The Texas shelter opened in June with a capacity of 400 and was expanded to 3,800. The tents are air-conditioned; children are separated by gender and sleep in bunks, 20 to a tent.

“It is common to use influx shelters as done on military bases in the past, and the intent is to use these temporary facilities only as long as needed,” said Evelyn Stauffer, a spokeswoman for the Health and Human Services Department. “The number of families and unaccompanied alien children apprehended are a symptom of the larger problem, namely a broken immigration system.”

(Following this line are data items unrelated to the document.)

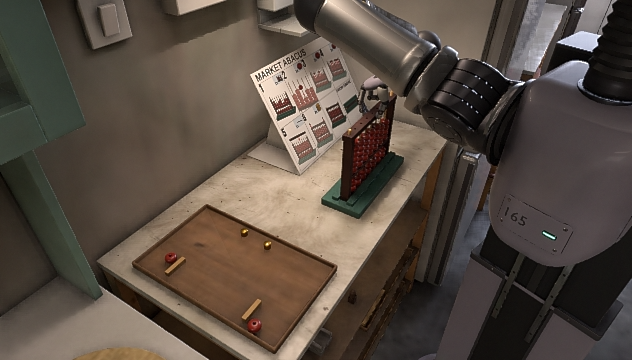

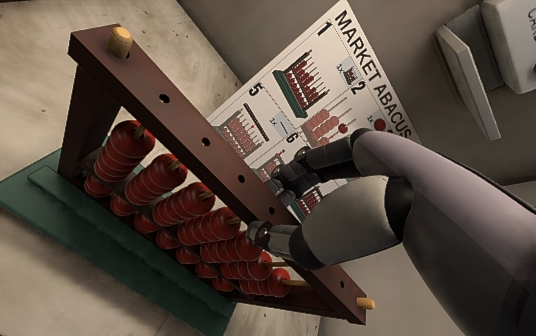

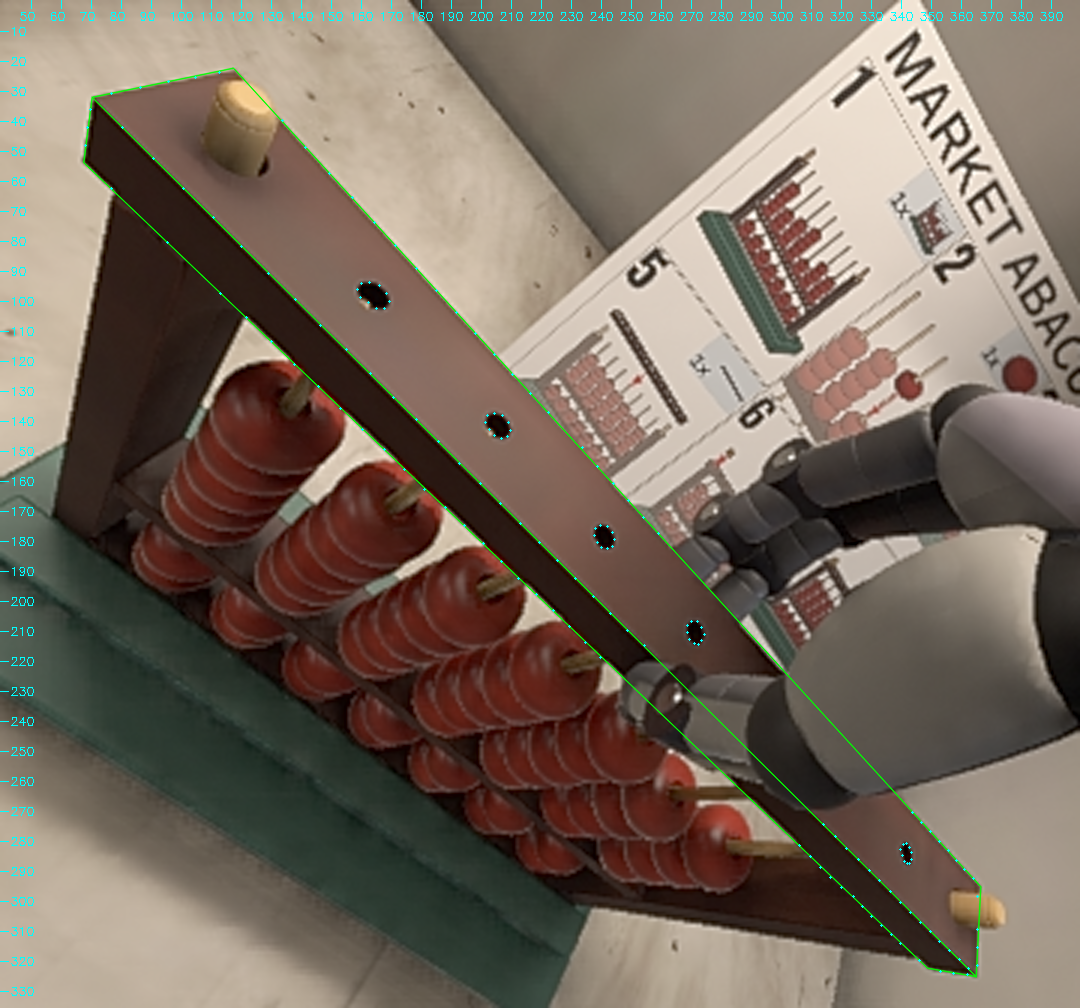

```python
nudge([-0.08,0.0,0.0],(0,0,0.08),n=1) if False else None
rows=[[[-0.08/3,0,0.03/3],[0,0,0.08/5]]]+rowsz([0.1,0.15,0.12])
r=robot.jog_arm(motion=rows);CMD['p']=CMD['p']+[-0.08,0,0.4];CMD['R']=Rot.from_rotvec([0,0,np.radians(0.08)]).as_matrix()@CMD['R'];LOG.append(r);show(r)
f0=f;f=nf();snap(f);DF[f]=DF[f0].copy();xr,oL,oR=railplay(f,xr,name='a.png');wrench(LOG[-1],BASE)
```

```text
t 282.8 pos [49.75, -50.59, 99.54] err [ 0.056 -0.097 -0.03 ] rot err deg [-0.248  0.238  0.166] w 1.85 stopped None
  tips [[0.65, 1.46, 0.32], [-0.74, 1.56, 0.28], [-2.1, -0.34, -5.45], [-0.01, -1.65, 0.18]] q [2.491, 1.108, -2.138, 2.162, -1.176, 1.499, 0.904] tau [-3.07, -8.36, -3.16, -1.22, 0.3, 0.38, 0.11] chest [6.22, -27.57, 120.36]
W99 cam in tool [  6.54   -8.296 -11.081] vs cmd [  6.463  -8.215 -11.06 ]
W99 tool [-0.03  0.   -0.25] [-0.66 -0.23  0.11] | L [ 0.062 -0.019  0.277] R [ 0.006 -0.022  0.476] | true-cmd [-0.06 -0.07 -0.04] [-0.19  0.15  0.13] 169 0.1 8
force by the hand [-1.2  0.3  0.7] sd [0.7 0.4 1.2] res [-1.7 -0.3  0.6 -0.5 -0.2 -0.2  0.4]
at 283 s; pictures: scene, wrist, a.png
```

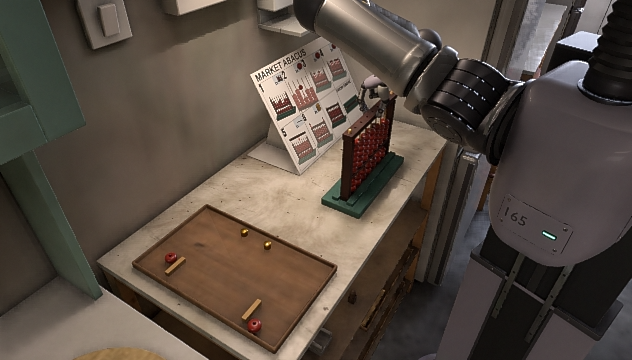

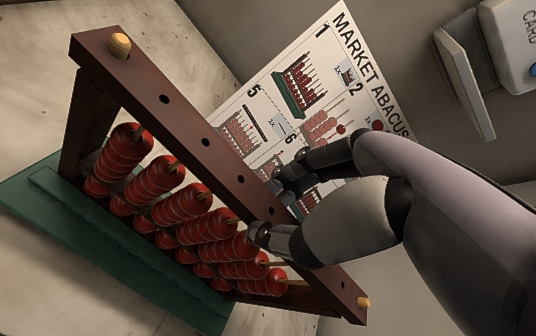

But the number of detainees has grown fivefold year-over-year while the number of border crossings has stayed relatively flat. The Trump administration’s harsh immigration policies have made it hard to place children with sponsors, the Times reports. Last week, an ICE official testified before Congress that the agency had arrested dozens of people who applied to sponsor children. Seventy percent had no criminal record, but 80 percent were in the country illegally.

“Obviously we have concerns about kids falling through the cracks, not getting sufficient attention if they need attention, not getting the emotional or mental health care that they need,” Leah Chavla, a lawyer with the Women’s Refugee Commission, told the Times. “This cannot be the right solution. We need to focus on making sure that kids can get placed with sponsors and get out of custody.”

According to ICE’s 2018 budget, it costs $750 a night to house a child in a “tent city,” more than five times the cost of a child bed in a detention center, which costs $139 per night. (Adult beds cost $133 each per night.) But immigration groups contend the cost is actually higher. “ICE estimates often lack in transparency and don’t reflect the true cost,” reported CNBC in June. “There’s been so much discrepancy that the U.S. Government Accountability Office looked into ICE’s budget requests and found that its methodology was inaccurate and recommended a change in the way it comes up with its cost estimates.”